The film was inspired by a photo essay that appeared in Look magazine on September 21, 1943. Look, however, did not like the completed film, describing it as an "outworn, stale documentary", and they refused to promote the film in the magazine, or even to allow their name to be used in the film's credits. Some copies of the film do carry on the main title card (see the image in the infobox at the head of this article) the legend:

Inspired by the LOOK Magazine Picture Story
"ARE THESE OUR CHILDREN?"

The film's technical advisor, Ruth Clifton, was a teenager whose example of starting a youth recreation center in Moline, Illinois, inspired others around the country to do the same thing. RKO attempted to position the film as authentic by showing it to various state and local authorities concerned with juvenile delinquency, but they also did not receive the film well, even though one of the writers, Herbert Kline was a noted director of documentaries about social issues. The studio's efforts did bring the film to the attention of the U.S. State Department, which expressed concern that focusing on juvenile delinquency at that moment might have a detrimental effect on national morale.

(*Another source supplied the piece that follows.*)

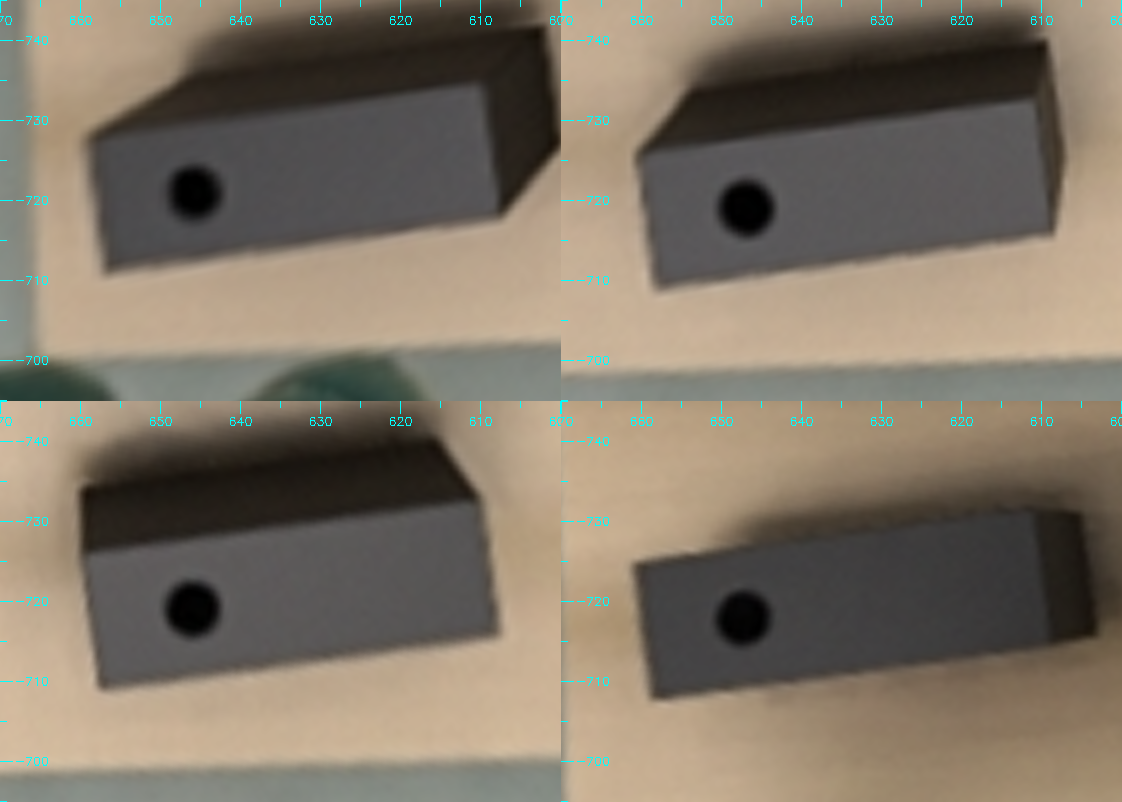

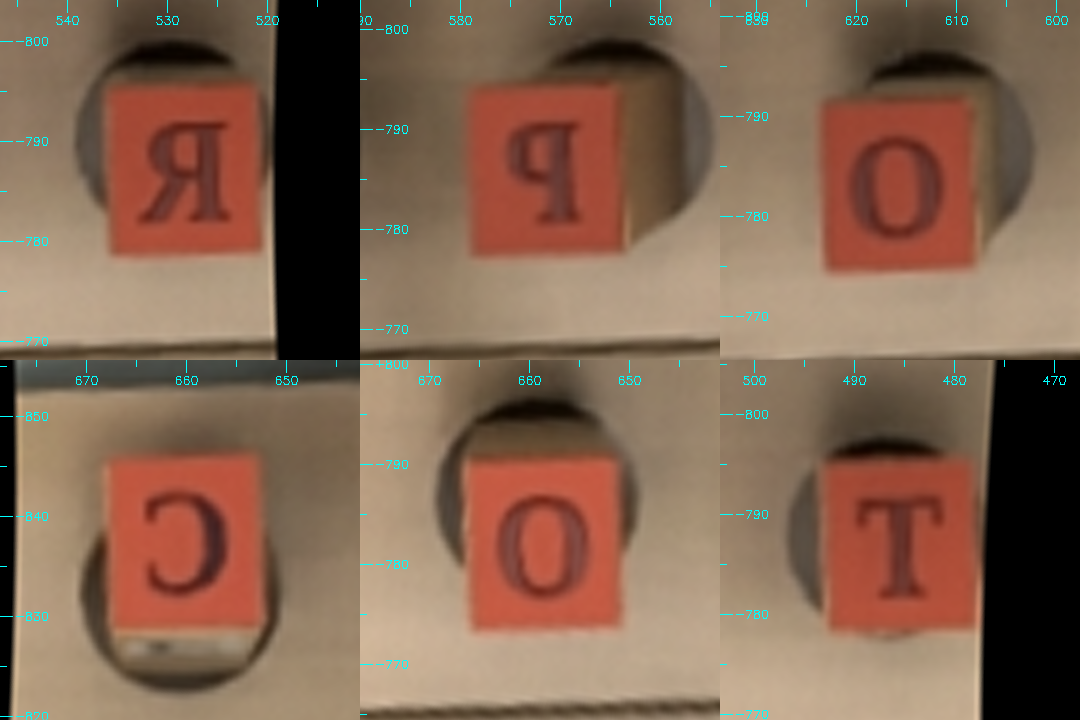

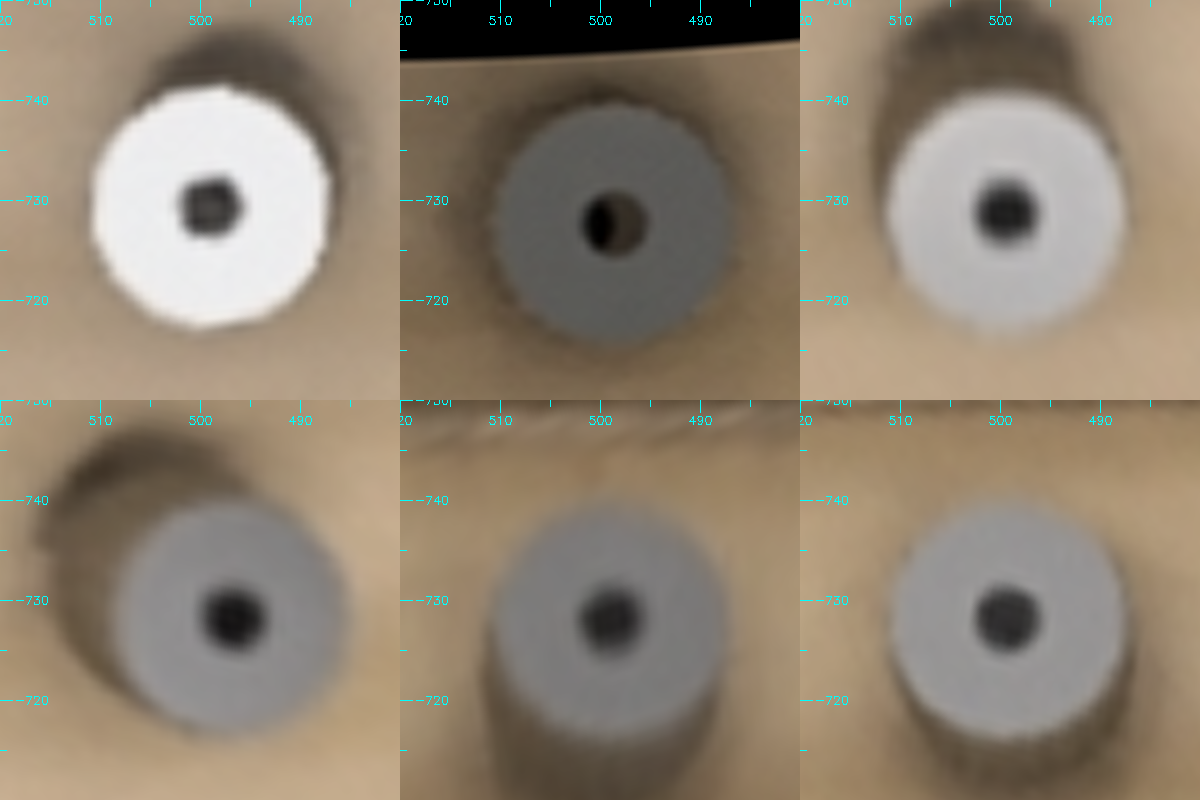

Lewton argued that the intent of the film was to draw attention to a national problem and help bring about measures to solve it, which would do the country more good than harm. ... RKO decided not to pull the film from active production, but because of its controversial subject matter, Lewton was given more supervision than usual, much to his displeasure.

==Post Production==
RKO tested two versions of the film, Lewton's and another in which several scenes had been cut, including one where an abused teenager killed his sadistic father. The final released version was the studio's cut. As a result, some of the actors listed in the credits do not actually appear in the film. Lewton later disavowed the final version of the film and attempted to have his name removed from it.

==Release==
Youth Runs Wild premiered in New York City on September 1, 1944 and went into general release in January 1945.

It was not well received and lost $45,000.